Silcock shares a few examples.

RAR writes in The Queenslander in 1883, “my wife kept one as a pet for nearly twelve months, when it died from the effects of an excessive feed of succulent saltbush […]”

In 1900, one ‘Scotty the Wrinkler’ writes in The Bulletin, “As a last word about the bilby, let me say that I have caught at least 40 this season in my rabbit-traps…  The bilby skin is tender, difficult to tan, and practically unsaleable except as a curio. One skin makes a beautiful child’s muff. A dozen or so would make a fine trimming for a lady’s jacket edges, pockets, collar and cuffs: especially if the dress were tailor-made French-grey tweed. I took a lot to Melbourne, and got a smile and nothing more for each […]”

A photo of a bilby shot in the sandhills near Blackall in central Queensland, published in The Telegraph 1912 / Credit: National Library of Australia

Silcock says while the historical records didn’t expand the extent of bilby’s known range much, the information did expand understanding about the species’ known habitats.

Bilbies used to occur across about 70% of the Australian mainland and have now retracted to small little pockets mostly in the central desert lands. “So sandy country, big deserts, mostly Aboriginal land, just hanging on in a few pastoral stations, national parks,” Silcock says.

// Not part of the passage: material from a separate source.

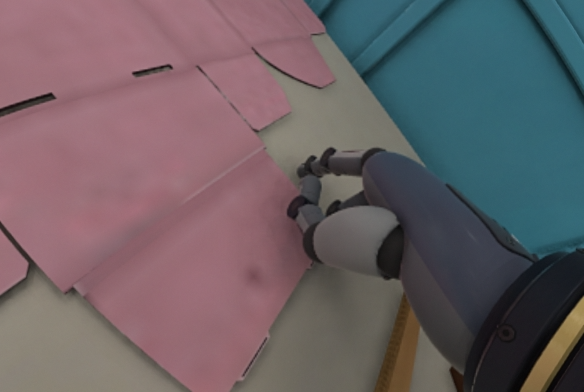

She says bilbies are surviving today in some extreme locations: “impressively barren landscapes – you can stand out there and not see a tree or shrub anywhere on the horizon. Absolutely baking in summer, very little ground cover.

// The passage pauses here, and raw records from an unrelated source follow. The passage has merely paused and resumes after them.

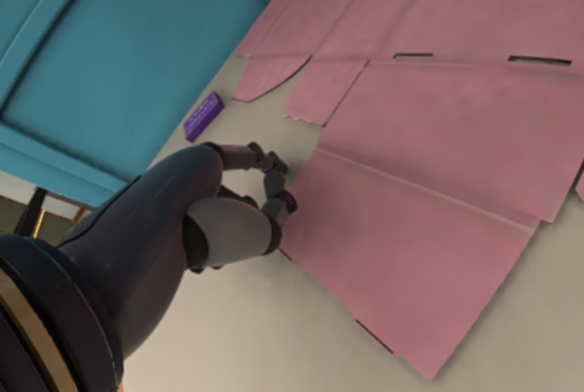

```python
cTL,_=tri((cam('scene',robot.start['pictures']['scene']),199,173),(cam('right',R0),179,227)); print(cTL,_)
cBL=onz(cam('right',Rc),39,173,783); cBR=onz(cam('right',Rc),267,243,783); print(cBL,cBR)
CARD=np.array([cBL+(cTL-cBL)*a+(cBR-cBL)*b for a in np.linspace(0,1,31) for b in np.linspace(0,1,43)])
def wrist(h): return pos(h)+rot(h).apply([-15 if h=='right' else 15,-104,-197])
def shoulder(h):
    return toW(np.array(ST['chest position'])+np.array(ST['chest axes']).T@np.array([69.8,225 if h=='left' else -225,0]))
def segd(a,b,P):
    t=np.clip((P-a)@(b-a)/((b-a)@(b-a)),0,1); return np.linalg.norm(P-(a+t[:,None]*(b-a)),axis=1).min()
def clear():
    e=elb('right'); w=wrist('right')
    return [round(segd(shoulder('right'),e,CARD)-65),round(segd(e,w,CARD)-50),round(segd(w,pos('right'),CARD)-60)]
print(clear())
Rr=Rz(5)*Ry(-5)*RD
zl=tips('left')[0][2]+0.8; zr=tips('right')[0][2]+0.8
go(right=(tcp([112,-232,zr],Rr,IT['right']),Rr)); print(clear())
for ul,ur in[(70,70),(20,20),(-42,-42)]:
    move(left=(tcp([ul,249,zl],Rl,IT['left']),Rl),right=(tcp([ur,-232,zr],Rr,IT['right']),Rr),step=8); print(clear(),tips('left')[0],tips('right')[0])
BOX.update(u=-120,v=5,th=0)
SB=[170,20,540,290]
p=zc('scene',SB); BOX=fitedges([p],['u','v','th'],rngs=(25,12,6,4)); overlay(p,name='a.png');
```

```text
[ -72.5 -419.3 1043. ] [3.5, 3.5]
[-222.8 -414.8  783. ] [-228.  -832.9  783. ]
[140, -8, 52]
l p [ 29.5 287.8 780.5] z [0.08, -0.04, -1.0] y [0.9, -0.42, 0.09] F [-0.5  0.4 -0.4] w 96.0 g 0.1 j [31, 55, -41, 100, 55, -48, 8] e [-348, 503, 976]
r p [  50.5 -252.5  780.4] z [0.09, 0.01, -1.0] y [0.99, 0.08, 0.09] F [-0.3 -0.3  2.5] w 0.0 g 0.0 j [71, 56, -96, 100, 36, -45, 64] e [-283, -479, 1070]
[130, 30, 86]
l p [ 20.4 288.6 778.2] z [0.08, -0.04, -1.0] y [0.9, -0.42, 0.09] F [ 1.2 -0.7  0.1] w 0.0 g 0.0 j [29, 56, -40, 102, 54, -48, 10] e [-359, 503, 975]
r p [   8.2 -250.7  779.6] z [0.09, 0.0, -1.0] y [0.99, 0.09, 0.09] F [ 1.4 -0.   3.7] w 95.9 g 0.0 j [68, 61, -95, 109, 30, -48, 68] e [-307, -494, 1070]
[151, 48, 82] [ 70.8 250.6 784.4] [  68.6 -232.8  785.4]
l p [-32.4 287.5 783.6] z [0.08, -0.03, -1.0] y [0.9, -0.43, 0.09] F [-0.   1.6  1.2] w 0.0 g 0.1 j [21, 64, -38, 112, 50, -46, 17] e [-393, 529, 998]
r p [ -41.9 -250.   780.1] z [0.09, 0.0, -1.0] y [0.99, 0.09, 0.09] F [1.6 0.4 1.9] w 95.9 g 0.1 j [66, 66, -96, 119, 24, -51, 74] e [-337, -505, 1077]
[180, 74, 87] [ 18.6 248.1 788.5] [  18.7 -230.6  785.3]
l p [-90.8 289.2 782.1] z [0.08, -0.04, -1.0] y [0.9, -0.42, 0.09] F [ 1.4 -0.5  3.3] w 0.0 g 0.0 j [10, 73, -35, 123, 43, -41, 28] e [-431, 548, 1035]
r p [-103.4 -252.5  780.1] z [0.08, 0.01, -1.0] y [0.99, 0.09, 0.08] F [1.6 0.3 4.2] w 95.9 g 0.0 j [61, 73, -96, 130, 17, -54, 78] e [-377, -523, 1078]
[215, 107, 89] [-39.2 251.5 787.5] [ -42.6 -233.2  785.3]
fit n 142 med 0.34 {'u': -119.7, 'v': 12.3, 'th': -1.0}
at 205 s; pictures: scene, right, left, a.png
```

“This probably isn’t the bilby’s ideal habitat. This is just where they can survive where nothing else can, where there’s pretty low densities of cats generally and hardly any foxes.”

Current bilby habitat in south-west Queensland / Credit: Peter McCrae

But those historical records show bilbies once occupied a much broader range of habitats and ecosystems, including heavily forested areas in southeastern Australia, and sand ridges along major rivers.

“I was really surprised at how widespread they were across such a huge range of vegetation types. And many vegetation types we don’t typically associate with bilbies,” she says.

While bilbies rapidly disappeared from populated areas from the 1890s, by the 1990s things seem to have stabilised a little. 

Silcock says that’s no coincidence given the ‘90s marked rising public awareness about the bilby, thanks to the efforts of ‘bilby brothers’ McRae and Frank Manthey in Queensland, South Australia’s Foundation for Rabbit Free Australia and many others around the country.  

“It’s not a coincidence that the Easter Bilby took off then,” she adds.


Read more about bilbies: Social lives of bilbies more complex than previously thought


This year, Haigh’s Chocolates is marking 30 years since it first produced chocolate Easter Bilbies as a replacement for traditional rabbits. The company’s website says the idea was proposed to the company by a park ranger hoping to draw attention to the environmental damage being caused by rabbits, and the bilby’s struggle for survival.

Easter bilbies / Credit: Haigh’s Chocolates

Haigh’s says the chocolate marsupials “were an instant hit with our customers”, leading to a complete phase out of Easter Bunnies two years later.

More than a million chocolate bilbies have since been sold, with part proceeds of the sales donated to bilby conservation efforts. Other chocolate makers have also taken up the idea.

Peter Day is the executive officer for environmental charity, Rabbit-Free Australia, the first to propose the Easter Bilby concept in 1991.

The idea sprung from wanting to bring public attention to the harm rabbits cause in the landscape and efforts needed to bring back native plants and animals, he tells Cosmos.

“The bilby has been a great champion for the cause,” he says. For the organisation it’s a way of highlighting the impact of rabbits have on the environment more broadly and the need to control introduced species if we want to see the return of native plants and animals.

For Silcock, seeing a bilby in the wild remains “one of the most goose-bumpy moments you’re ever going to get”. 

“They’re just so charismatic, the way they hop around. They’re amazing creatures.”